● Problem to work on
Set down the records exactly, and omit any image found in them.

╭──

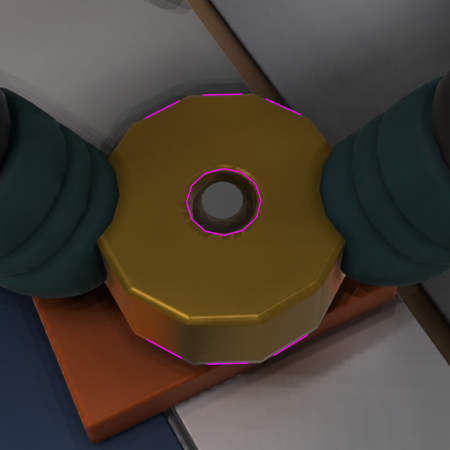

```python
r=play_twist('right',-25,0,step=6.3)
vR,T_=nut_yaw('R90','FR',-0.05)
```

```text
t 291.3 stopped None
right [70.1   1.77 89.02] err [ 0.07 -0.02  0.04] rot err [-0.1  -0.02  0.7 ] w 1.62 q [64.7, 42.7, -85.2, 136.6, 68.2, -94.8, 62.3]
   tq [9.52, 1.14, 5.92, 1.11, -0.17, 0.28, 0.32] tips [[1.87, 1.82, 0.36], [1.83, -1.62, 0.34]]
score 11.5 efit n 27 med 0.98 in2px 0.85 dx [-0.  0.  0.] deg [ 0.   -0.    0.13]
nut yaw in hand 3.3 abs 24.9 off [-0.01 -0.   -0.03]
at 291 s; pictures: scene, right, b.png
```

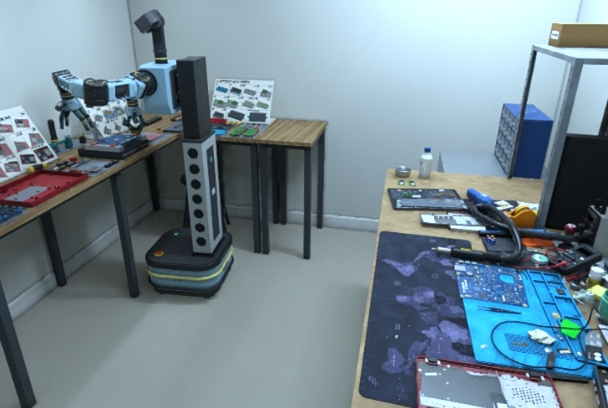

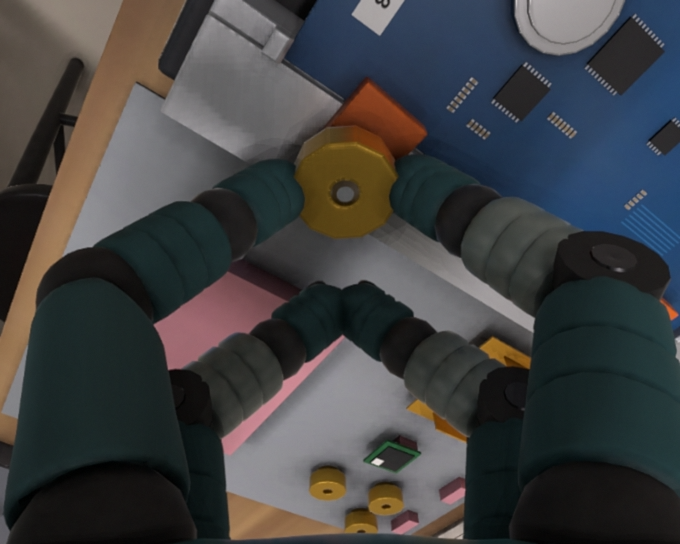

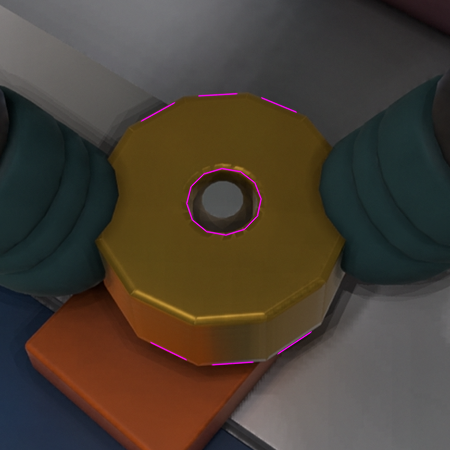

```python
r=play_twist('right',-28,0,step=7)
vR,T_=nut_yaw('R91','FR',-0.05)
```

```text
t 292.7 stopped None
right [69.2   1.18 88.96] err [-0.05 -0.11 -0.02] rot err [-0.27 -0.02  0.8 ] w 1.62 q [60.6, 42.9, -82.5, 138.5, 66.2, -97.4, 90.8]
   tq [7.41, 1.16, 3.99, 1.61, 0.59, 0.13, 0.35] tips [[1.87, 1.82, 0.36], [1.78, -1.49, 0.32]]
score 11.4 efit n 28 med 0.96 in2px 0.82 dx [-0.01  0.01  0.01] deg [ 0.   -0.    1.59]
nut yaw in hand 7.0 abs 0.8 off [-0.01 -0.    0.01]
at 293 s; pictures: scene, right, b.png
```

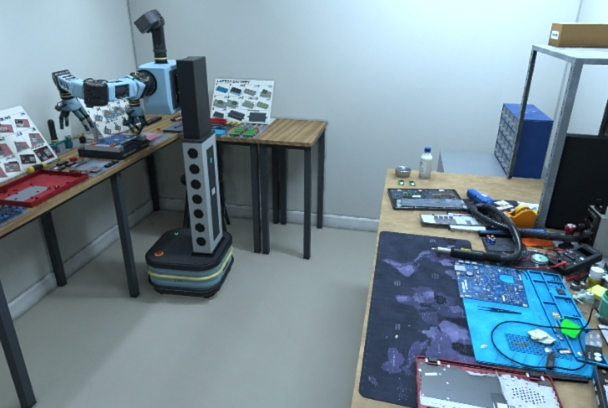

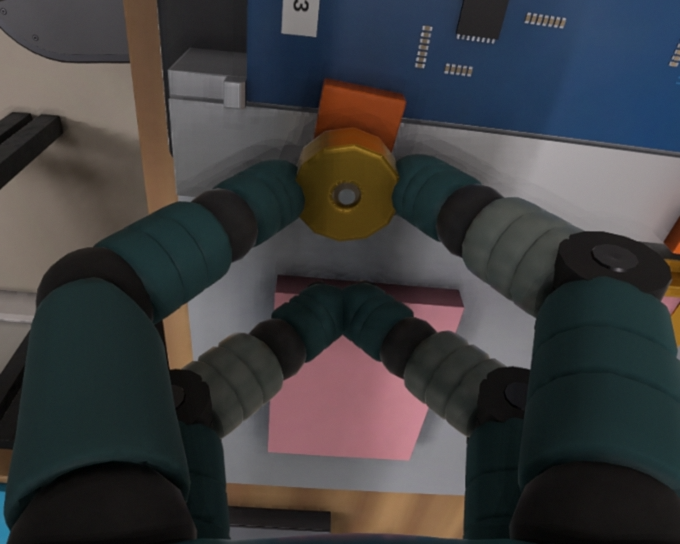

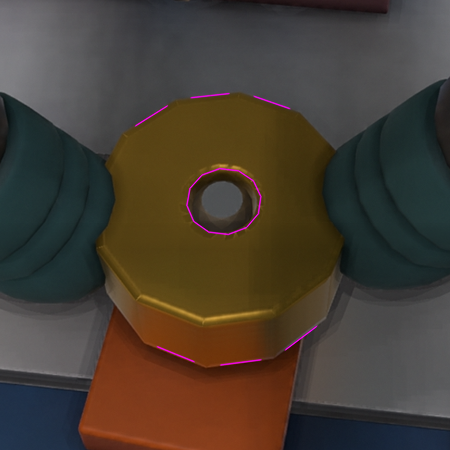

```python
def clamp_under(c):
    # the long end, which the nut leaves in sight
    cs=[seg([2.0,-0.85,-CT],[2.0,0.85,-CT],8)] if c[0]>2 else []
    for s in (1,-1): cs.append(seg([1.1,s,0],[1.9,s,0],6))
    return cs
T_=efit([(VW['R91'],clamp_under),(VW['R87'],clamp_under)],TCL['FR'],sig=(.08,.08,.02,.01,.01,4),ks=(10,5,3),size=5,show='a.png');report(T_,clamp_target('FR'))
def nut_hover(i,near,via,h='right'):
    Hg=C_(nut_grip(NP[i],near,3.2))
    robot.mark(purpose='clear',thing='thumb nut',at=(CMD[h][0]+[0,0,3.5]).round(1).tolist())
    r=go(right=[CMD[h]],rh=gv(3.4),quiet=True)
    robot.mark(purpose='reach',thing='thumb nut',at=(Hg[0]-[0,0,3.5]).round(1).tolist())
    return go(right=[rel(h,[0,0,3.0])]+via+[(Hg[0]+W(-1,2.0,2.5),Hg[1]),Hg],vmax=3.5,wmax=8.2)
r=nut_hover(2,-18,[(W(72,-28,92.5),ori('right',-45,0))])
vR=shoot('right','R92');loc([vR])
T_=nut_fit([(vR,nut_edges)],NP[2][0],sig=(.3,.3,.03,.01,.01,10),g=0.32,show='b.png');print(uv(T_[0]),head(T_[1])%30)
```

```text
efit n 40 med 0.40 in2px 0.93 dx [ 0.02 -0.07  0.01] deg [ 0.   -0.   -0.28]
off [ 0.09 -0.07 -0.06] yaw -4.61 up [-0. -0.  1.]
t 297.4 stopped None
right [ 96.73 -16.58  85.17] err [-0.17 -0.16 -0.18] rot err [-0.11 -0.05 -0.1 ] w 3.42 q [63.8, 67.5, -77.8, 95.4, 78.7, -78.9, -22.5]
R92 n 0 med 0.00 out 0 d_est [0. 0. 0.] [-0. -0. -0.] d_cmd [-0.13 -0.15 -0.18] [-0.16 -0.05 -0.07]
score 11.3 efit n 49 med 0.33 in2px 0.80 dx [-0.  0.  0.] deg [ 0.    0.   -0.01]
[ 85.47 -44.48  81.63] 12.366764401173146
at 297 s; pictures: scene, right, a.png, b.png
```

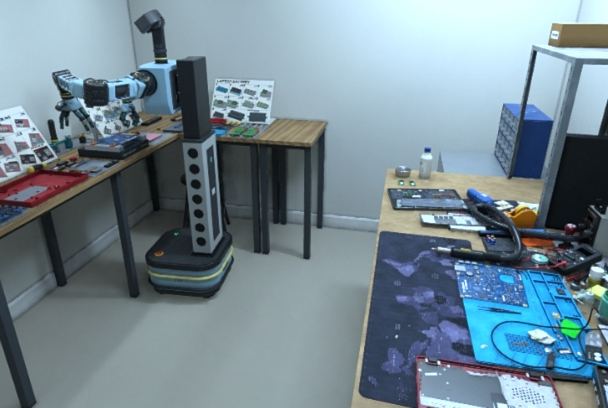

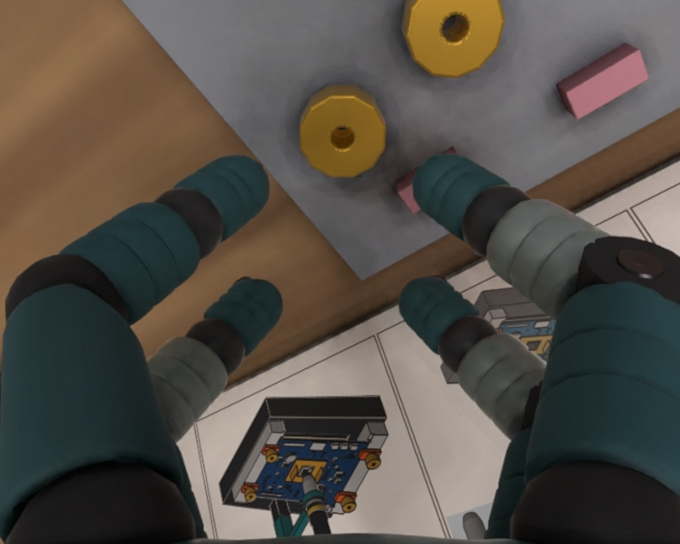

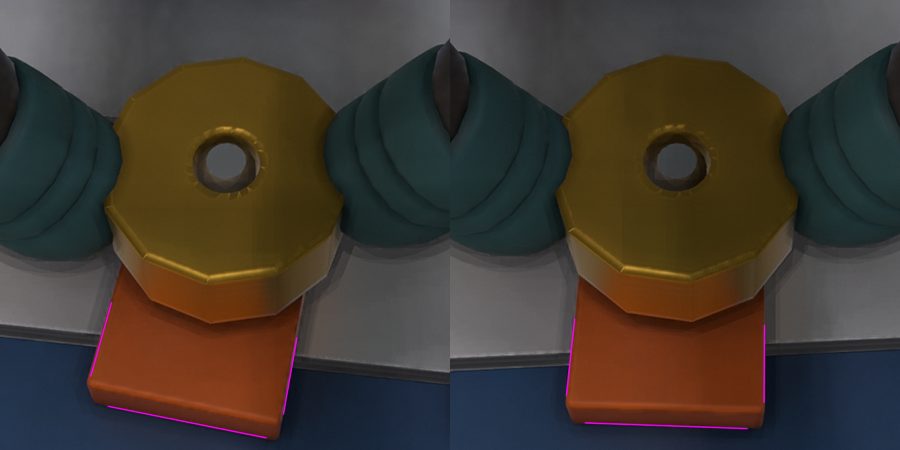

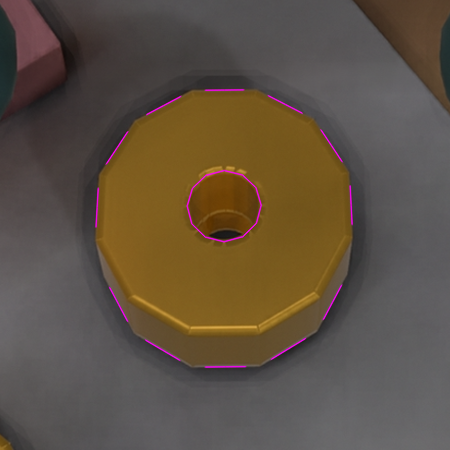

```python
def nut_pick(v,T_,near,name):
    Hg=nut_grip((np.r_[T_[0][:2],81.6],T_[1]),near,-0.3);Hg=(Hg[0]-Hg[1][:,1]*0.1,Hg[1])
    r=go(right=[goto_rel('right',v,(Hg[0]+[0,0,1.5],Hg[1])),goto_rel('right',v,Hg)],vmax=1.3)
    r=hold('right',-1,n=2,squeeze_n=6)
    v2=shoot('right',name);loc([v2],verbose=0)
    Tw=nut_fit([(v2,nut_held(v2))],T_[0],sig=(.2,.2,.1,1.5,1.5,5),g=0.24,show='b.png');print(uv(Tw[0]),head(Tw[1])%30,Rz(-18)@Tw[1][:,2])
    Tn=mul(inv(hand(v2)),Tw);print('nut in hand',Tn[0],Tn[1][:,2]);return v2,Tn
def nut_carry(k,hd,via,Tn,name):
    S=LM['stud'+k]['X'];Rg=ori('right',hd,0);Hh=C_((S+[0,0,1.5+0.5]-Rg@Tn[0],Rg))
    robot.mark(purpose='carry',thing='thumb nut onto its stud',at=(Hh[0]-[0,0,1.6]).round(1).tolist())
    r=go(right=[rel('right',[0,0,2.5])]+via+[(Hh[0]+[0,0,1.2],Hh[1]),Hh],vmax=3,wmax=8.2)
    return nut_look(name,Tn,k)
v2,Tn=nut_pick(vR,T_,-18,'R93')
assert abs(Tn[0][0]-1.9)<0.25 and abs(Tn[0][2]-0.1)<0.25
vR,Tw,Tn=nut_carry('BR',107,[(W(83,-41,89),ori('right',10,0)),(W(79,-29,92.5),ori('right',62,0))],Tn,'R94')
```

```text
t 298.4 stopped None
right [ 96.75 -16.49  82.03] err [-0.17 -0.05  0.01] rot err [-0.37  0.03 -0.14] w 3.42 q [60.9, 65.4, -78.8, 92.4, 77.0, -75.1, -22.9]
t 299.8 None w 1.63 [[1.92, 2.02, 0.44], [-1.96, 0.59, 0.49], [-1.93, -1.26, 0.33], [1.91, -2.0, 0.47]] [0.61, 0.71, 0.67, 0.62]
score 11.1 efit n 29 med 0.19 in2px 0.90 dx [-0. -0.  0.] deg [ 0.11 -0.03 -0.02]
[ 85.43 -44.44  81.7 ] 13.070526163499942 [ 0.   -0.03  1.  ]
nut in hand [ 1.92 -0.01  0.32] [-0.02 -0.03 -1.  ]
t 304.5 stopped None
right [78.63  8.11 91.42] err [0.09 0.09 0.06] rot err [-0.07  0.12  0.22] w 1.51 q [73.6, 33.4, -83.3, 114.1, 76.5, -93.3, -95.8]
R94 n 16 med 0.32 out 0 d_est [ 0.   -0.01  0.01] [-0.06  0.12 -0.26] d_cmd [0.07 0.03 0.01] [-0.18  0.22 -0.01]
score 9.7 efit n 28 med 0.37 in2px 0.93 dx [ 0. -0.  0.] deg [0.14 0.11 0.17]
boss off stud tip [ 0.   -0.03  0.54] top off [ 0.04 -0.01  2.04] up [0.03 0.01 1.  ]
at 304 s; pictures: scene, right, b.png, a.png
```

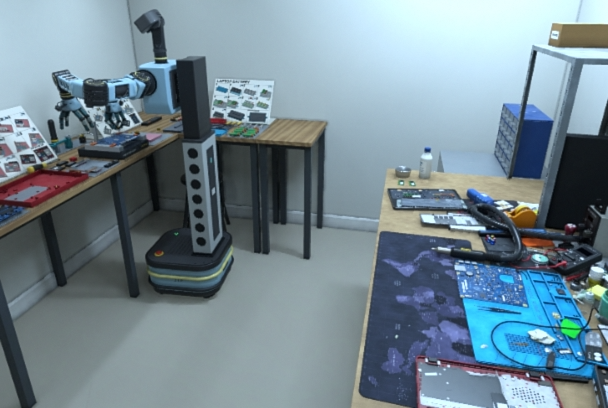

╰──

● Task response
```python
r=play_twist('right',-25,0,step=6.3)
vR,T_=nut_yaw('R90','FR',-0.05)
```

```text
t 291.3 stopped None
right [70.1   1.77 89.02] err [ 0.07 -0.02  0.04] rot err [-0.1  -0.02  0.7 ] w 1.62 q [64.7, 42.7, -85.2, 136.6, 68.2, -94.8, 62.3]
   tq [9.52, 1.14, 5.92, 1.11, -0.17, 0.28, 0.32] tips [[1.87, 1.82, 0.36], [1.83, -1.62, 0.34]]
score 11.5 efit n 27 med 0.98 in2px 0.85 dx [-0.  0.  0.] deg [ 0.   -0.    0.13]
nut yaw in hand 3.3 abs 24.9 off [-0.01 -0.   -0.03]
at 291 s; pictures: scene, right, b.png
```




```python
r=play_twist('right',-28,0,step=7)
vR,T_=nut_yaw('R91','FR',-0.05)
```

```text
t 292.7 stopped None
right [69.2   1.18 88.96] err [-0.05 -0.11 -0.02] rot err [-0.27 -0.02  0.8 ] w 1.62 q [60.6, 42.9, -82.5, 138.5, 66.2, -97.4, 90.8]
   tq [7.41, 1.16, 3.99, 1.61, 0.59, 0.13, 0.35] tips [[1.87, 1.82, 0.36], [1.78, -1.49, 0.32]]
score 11.4 efit n 28 med 0.96 in2px 0.82 dx [-0.01  0.01  0.01] deg [ 0.   -0.    1.59]
nut yaw in hand 7.0 abs 0.8 off [-0.01 -0.    0.01]
at 293 s; pictures: scene, right, b.png
```




```python
def clamp_under(c):
    # the long end, which the nut leaves in sight
    cs=[seg([2.0,-0.85,-CT],[2.0,0.85,-CT],8)] if c[0]>2 else []
    for s in (1,-1): cs.append(seg([1.1,s,0],[1.9,s,0],6))
    return cs
T_=efit([(VW['R91'],clamp_under),(VW['R87'],clamp_under)],TCL['FR'],sig=(.08,.08,.02,.01,.01,4),ks=(10,5,3),size=5,show='a.png');report(T_,clamp_target('FR'))
def nut_hover(i,near,via,h='right'):
    Hg=C_(nut_grip(NP[i],near,3.2))
    robot.mark(purpose='clear',thing='thumb nut',at=(CMD[h][0]+[0,0,3.5]).round(1).tolist())
    r=go(right=[CMD[h]],rh=gv(3.4),quiet=True)
    robot.mark(purpose='reach',thing='thumb nut',at=(Hg[0]-[0,0,3.5]).round(1).tolist())
    return go(right=[rel(h,[0,0,3.0])]+via+[(Hg[0]+W(-1,2.0,2.5),Hg[1]),Hg],vmax=3.5,wmax=8.2)
r=nut_hover(2,-18,[(W(72,-28,92.5),ori('right',-45,0))])
vR=shoot('right','R92');loc([vR])
T_=nut_fit([(vR,nut_edges)],NP[2][0],sig=(.3,.3,.03,.01,.01,10),g=0.32,show='b.png');print(uv(T_[0]),head(T_[1])%30)
```

```text
efit n 40 med 0.40 in2px 0.93 dx [ 0.02 -0.07  0.01] deg [ 0.   -0.   -0.28]
off [ 0.09 -0.07 -0.06] yaw -4.61 up [-0. -0.  1.]
t 297.4 stopped None
right [ 96.73 -16.58  85.17] err [-0.17 -0.16 -0.18] rot err [-0.11 -0.05 -0.1 ] w 3.42 q [63.8, 67.5, -77.8, 95.4, 78.7, -78.9, -22.5]
R92 n 0 med 0.00 out 0 d_est [0. 0. 0.] [-0. -0. -0.] d_cmd [-0.13 -0.15 -0.18] [-0.16 -0.05 -0.07]
score 11.3 efit n 49 med 0.33 in2px 0.80 dx [-0.  0.  0.] deg [ 0.    0.   -0.01]
[ 85.47 -44.48  81.63] 12.366764401173146
at 297 s; pictures: scene, right, a.png, b.png
```





```python
def nut_pick(v,T_,near,name):
    Hg=nut_grip((np.r_[T_[0][:2],81.6],T_[1]),near,-0.3);Hg=(Hg[0]-Hg[1][:,1]*0.1,Hg[1])
    r=go(right=[goto_rel('right',v,(Hg[0]+[0,0,1.5],Hg[1])),goto_rel('right',v,Hg)],vmax=1.3)
    r=hold('right',-1,n=2,squeeze_n=6)
    v2=shoot('right',name);loc([v2],verbose=0)
    Tw=nut_fit([(v2,nut_held(v2))],T_[0],sig=(.2,.2,.1,1.5,1.5,5),g=0.24,show='b.png');print(uv(Tw[0]),head(Tw[1])%30,Rz(-18)@Tw[1][:,2])
    Tn=mul(inv(hand(v2)),Tw);print('nut in hand',Tn[0],Tn[1][:,2]);return v2,Tn
def nut_carry(k,hd,via,Tn,name):
    S=LM['stud'+k]['X'];Rg=ori('right',hd,0);Hh=C_((S+[0,0,1.5+0.5]-Rg@Tn[0],Rg))
    robot.mark(purpose='carry',thing='thumb nut onto its stud',at=(Hh[0]-[0,0,1.6]).round(1).tolist())
    r=go(right=[rel('right',[0,0,2.5])]+via+[(Hh[0]+[0,0,1.2],Hh[1]),Hh],vmax=3,wmax=8.2)
    return nut_look(name,Tn,k)
v2,Tn=nut_pick(vR,T_,-18,'R93')
assert abs(Tn[0][0]-1.9)<0.25 and abs(Tn[0][2]-0.1)<0.25
vR,Tw,Tn=nut_carry('BR',107,[(W(83,-41,89),ori('right',10,0)),(W(79,-29,92.5),ori('right',62,0))],Tn,'R94')
```

```text
t 298.4 stopped None
right [ 96.75 -16.49  82.03] err [-0.17 -0.05  0.01] rot err [-0.37  0.03 -0.14] w 3.42 q [60.9, 65.4, -78.8, 92.4, 77.0, -75.1, -22.9]
t 299.8 None w 1.63 [[1.92, 2.02, 0.44], [-1.96, 0.59, 0.49], [-1.93, -1.26, 0.33], [1.91, -2.0, 0.47]] [0.61, 0.71, 0.67, 0.62]
score 11.1 efit n 29 med 0.19 in2px 0.90 dx [-0. -0.  0.] deg [ 0.11 -0.03 -0.02]
[ 85.43 -44.44  81.7 ] 13.070526163499942 [ 0.   -0.03  1.  ]
nut in hand [ 1.92 -0.01  0.32] [-0.02 -0.03 -1.  ]
t 304.5 stopped None
right [78.63  8.11 91.42] err [0.09 0.09 0.06] rot err [-0.07  0.12  0.22] w 1.51 q [73.6, 33.4, -83.3, 114.1, 76.5, -93.3, -95.8]
R94 n 16 med 0.32 out 0 d_est [ 0.   -0.01  0.01] [-0.06  0.12 -0.26] d_cmd [0.07 0.03 0.01] [-0.18  0.22 -0.01]
score 9.7 efit n 28 med 0.37 in2px 0.93 dx [ 0. -0.  0.] deg [0.14 0.11 0.17]
boss off stud tip [ 0.   -0.03  0.54] top off [ 0.04 -0.01  2.04] up [0.03 0.01 1.  ]
at 304 s; pictures: scene, right, b.png, a.png
```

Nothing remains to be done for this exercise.